麻美はおとなしく、目立ちたがる性格でもないから、表立ってアイドル化していたわけではないが、隠れた信望者は多かったし、ラブレターなどで求愛されることも珍しくなかった。
もっとも、男子生徒に友人以上の好感を持たれても、すでに恭介と結婚している麻美は戸惑うばかりだった。

そんなわけで男子からの人気は高かったが、一部の女子は彼女を嫌っていた。
気立てが良くて優しい子だから女生徒にも敵を作るようなことはなかったが、「可愛い」「男子に人気がある」という理由だけで彼女を敵視する子たちはいた。
特に自分の美貌に自信を持っている女子たちは、麻美を「ぶりっ子」「男子に媚びを売っている」として忌み嫌っている。
麻美は良い意味でも悪い意味でも天然だから、あまりそういうことには気づいていない。
そこがまた頭に来るらしかった。
麻美と恭介の関係について噂を流したのも、恐らくは彼女に反感を抱いた女生徒だったと思われる。

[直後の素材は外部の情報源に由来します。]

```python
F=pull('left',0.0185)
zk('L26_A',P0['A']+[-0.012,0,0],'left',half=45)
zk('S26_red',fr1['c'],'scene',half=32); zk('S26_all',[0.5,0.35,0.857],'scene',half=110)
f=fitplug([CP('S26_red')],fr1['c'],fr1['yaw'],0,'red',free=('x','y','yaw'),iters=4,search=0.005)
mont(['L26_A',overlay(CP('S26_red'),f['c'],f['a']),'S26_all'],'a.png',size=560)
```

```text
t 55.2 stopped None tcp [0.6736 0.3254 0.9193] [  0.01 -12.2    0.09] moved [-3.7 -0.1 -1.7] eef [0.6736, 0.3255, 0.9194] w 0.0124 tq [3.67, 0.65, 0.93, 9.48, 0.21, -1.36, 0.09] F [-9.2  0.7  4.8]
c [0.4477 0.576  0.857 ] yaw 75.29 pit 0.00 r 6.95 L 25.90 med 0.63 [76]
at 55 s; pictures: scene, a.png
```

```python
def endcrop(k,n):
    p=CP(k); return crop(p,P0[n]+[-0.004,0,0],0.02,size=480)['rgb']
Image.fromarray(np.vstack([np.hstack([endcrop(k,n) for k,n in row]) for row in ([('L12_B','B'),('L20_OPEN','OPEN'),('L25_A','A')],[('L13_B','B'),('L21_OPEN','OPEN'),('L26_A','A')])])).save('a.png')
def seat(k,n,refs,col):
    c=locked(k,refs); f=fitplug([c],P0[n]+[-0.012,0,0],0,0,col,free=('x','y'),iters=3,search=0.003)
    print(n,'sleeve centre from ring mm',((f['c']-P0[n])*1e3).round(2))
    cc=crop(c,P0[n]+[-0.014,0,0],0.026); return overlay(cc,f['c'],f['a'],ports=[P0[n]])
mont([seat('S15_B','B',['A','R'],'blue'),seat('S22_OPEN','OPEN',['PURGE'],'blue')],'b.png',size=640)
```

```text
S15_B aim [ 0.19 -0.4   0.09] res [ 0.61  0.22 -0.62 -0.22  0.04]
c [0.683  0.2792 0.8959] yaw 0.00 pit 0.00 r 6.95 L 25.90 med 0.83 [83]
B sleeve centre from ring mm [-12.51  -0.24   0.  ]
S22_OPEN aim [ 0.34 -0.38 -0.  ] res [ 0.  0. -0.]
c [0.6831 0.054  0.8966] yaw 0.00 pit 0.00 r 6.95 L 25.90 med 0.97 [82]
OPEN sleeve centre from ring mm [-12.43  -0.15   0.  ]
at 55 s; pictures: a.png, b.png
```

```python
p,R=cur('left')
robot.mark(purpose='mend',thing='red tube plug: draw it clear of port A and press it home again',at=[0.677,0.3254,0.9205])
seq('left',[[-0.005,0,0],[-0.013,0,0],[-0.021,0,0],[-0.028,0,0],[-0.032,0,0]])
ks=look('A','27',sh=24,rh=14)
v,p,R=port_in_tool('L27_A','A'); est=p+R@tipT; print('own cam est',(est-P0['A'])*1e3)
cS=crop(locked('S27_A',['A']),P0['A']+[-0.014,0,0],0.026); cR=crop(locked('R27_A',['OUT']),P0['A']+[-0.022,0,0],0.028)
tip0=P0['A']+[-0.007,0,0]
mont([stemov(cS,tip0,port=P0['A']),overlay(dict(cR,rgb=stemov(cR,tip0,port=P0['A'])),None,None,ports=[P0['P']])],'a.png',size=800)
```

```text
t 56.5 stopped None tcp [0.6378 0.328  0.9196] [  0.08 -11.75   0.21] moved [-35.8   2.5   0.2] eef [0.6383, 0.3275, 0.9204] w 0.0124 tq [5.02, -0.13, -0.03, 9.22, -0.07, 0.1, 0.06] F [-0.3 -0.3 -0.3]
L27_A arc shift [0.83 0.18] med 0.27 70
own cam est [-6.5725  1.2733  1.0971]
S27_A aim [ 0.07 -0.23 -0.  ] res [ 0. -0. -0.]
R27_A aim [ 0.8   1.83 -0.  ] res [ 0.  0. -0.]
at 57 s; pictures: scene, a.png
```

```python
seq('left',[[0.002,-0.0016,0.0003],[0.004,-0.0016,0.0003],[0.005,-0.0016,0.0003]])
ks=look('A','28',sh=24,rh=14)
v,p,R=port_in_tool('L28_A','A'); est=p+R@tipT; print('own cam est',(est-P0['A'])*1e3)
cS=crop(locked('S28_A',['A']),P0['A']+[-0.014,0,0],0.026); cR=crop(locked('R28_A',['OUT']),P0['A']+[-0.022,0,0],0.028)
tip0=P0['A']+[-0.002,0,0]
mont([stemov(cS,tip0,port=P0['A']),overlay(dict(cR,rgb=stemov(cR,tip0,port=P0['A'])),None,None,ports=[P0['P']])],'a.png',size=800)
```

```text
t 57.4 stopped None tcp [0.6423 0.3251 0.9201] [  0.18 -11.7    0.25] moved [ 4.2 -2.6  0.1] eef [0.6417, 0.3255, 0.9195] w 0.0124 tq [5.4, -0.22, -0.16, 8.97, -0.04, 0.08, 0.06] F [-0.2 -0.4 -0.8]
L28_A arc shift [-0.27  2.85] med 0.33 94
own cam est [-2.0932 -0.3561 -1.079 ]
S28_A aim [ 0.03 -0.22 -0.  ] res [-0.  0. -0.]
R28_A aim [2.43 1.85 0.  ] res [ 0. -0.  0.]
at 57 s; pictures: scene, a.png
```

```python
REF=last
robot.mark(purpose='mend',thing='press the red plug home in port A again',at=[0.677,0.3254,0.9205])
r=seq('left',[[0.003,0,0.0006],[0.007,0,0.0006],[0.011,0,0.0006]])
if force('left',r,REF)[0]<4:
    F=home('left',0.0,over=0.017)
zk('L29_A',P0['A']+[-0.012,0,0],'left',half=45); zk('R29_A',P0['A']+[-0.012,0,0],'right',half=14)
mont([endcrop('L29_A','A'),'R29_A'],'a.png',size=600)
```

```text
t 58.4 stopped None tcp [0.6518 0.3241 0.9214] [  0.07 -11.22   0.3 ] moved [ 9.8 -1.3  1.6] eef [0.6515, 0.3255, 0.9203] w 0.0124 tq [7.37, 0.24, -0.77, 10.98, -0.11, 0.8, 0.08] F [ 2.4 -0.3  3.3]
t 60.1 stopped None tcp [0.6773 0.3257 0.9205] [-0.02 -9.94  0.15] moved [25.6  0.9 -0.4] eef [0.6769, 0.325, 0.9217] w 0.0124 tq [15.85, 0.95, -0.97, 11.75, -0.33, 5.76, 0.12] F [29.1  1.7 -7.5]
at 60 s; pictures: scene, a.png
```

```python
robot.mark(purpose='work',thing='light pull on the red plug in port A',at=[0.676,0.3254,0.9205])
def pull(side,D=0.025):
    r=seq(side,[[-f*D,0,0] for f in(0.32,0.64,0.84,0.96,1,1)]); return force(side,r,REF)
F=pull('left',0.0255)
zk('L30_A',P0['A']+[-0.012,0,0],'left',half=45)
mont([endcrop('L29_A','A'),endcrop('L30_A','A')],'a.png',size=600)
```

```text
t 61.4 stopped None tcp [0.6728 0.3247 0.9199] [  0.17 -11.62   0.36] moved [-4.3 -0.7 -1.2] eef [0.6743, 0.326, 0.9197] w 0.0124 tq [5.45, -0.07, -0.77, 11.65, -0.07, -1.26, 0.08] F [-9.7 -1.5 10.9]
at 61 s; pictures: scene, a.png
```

恭介はもちろん麻美も、学校では互いに素っ気なくしていた。
ふたりの関係がバレたら大変だということもあるが、恭介としては贔屓と取られては困るからだ。
麻美との関係とは別に、教師が生徒を依怙贔屓したり差別したりすることは許されない。
だからふたりは、どうしても話さなければならないことを除けば、校内で会話することはほとんどない。
恭介などは、用事がある時でも特に麻美でなければ困る場合以外は、他の生徒に頼むようにしている。
麻美も麻美で、恭介の担当科目以外の質問は恭介以外の教師にするようにしていた。
そこまで徹底しなくとも、と思うのだが、それくらいふたりは警戒していたということだろう。
むしろ、そこが怪しいと言われるくらいだった。

とはいえ、やはり愛し合った者同士である。
目配せしたりウィンクしたりのアイサインを交わしたり、そっと笑みを向けたりすることはあった。
本人たちはバレないよう、控え目にやっているつもりだったろうが、そうしたものは意外と周囲にはわかりやすいのである。
まして「怪しい」と思われている関係なら余計にそうだ。
だから、根も葉もない根拠のない話で片付けるわけにはいかない噂でもあったのだ。

その噂に敏感に反応したのが岩崎航平だった。
男子生徒のほとんどは「んなわけあるか」と思っていたが、その裏で「もしかしたら」という思いも皆持っていた。
無論、根拠があったわけではなく憶測だ。
あの可愛らしい小野原麻美が教師と禁断の関係を結んでいる──この年頃の男子であれば、そうした淫らな妄想を抱くのも無理はなかった。
インターネットでも漫画でもエロアニメは、ふんだんにそういうネタを組み込んでいる。
それを見て育った世代は、当然そんなものはフィクションであり、作り事だと理解はしている。
理解はしているが、逆に、もしそんなことが本当にあったなら……という妄想もしているのだ。
教師と生徒の性関係を描いた漫画を読みながら、麻美と市丸先生のセックスを妄想し、あるいは自分と麻美のセックスを夢想しながら自慰に耽る生徒はきっと多かったことだろう。

映画研究会部長である航平もそうだったのだ。
もともと「エロ崎」とあだ名されるほどのスケベだったし、麻美には何度も迫り、告白までしている。
そのすべてが失敗していたが、どうしても思いを断ち切れず、「映画製作に協力して欲しい」と麻美を部室へ呼び出したことがある。
言葉巧みに麻美を誑かし、下着を脱がせてシャツだけ着せてビデオ撮影したのだ。





濡れたシャツに浮き出たボディラインや乳首に興奮し、転んだ麻美の股間をモロに見ることも成功したが、それ以上のことまでは出来なかった。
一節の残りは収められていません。